19 August 2018
Without prejudice or criminalization, with dignity and a smile. Lamine Sarr and Marie Faye give voice to an unknown reality.
A trip in a boat that can last days, weeks and even months. A trip in which to reach mainland is not always a reality for everyone. Once in a land in which you had been promised that would welcome you with open arms, you are in fact persecuted to end up in a CIE (detention center for inmigrants), “where you are not allowed to express your opinion and with a lot of uncertainty“. Because nobody knows what exactly happens there, only those who experience it. This is the story of how Lamine Sarr arrived in Spain: “What we found here was not what they told us in our country about Europe. Black people are not considered as human beings”. A tough trip to reach a country full of obstacles to get jobs and documentation in which, people like Lamine Sarr and Marie Faye, are forced to become street vendors.
Lamine and Marie shared their stories with us at the Social Forum, in the debate “Dignity for street vendors”. Lamine, with an overwhelming charisma, explains how slavery and colonialism have led to practices that continue plundering their countries. The result of this is having to risk their lifes at sea to reach a Europe that does not remember the damage that has caused and continues to build borders. Bureaucratic obstacles that do not allow people like Lamine to work on building his own future. You end up becoming a street vendor, living with all kinds of unfair prejudices: “In the street we are victims of all types of racism”, Lamine explains.
Lamine denounces the criminalization that persecutes the street vendors, due to the negative image given of their situation through the media, leaving everything behind completely invisible. The death of a Senegalese street vendor in 2015 was the trigger for Lamine to create along with his colleagues the Union of Street Vendors: “They think we only know how to take the blanket and run, but behind street vendors there are doctors, lawyers, teachers and people with stories that nobody tells”, he explains.
But that is over and this is where true dignity will be found, in those who get together, stand in solidarity and intend to tell the world their truth. Focusing on the bureaucratic obstacles, but also on helping street people to find that reality: “You, who are privileged to be here, have to seer how to help us“, he claims.

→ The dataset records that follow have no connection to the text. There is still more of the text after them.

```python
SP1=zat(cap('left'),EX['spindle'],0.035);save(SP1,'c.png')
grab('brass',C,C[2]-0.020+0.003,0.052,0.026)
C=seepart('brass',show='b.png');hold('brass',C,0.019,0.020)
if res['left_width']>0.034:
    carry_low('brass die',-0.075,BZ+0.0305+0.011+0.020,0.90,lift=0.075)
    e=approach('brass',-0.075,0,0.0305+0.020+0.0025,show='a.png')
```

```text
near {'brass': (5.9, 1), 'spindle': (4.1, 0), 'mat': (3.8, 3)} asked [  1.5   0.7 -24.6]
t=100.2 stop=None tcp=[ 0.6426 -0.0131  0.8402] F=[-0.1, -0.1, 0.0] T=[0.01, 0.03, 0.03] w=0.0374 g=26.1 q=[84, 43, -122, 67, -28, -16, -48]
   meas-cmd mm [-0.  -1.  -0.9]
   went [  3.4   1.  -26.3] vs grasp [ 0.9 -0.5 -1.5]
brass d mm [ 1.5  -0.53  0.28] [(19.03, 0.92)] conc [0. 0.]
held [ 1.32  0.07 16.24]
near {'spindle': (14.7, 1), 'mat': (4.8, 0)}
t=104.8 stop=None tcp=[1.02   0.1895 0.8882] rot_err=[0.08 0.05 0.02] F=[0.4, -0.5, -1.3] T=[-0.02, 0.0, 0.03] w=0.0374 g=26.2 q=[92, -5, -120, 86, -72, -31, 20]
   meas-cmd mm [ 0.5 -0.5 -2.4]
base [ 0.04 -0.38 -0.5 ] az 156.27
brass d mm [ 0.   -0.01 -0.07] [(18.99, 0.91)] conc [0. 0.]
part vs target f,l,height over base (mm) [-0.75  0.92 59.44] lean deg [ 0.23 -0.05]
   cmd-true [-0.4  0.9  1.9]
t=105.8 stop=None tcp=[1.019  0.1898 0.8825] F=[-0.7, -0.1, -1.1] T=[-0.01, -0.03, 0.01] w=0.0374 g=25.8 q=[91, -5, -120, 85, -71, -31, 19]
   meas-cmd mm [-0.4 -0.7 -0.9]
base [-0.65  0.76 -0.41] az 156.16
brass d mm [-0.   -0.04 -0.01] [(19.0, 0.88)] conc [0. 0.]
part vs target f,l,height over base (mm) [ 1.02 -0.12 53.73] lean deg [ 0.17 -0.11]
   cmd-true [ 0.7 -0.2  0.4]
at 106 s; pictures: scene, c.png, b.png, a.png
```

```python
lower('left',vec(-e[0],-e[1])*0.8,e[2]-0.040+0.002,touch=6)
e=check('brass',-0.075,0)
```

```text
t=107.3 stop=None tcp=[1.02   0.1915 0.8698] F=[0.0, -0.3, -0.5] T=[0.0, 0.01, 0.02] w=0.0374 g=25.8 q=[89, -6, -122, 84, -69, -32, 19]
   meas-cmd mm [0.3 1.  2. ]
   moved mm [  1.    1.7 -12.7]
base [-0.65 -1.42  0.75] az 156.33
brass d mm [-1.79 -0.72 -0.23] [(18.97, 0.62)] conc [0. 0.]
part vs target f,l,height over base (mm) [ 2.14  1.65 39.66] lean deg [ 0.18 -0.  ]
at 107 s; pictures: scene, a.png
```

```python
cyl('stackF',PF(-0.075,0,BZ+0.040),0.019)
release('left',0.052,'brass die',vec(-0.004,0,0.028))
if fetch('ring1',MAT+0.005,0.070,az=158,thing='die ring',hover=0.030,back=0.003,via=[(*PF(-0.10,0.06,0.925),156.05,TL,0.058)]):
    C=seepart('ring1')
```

“Top Manta” is one of the names that street vendors have. An initiative that Lamine is part of, which seeks to fight against stereotypes, to show they can be much more than street vendors, turning the negative focus to make it positive. In this particular case, this is done through the design and creation of a line of T-shirts and sweatshirts made by street vendors, which talk about their daily life under the slogan “Legal clothing made by illegal people“. Those responsible for telling us what is behind this initiative have been Cristian Palazzi and Laia Miret from PlayGround Do, a digital media platform that has become one of the pillars of the “Top Manta”.
The story of Marie Faye is also that of someone who had to fight against the obstacles that were placed in her way due to her skin colour, such as the possibility of accessing the university. She does not deny having been a street vendor, but neither of having a career in law and political science, because this is where the true dignity of street vendors is. Marie talks about a very important aspect that makes the Social Forum think: “The street vendors are the last in the chain of the real problem“.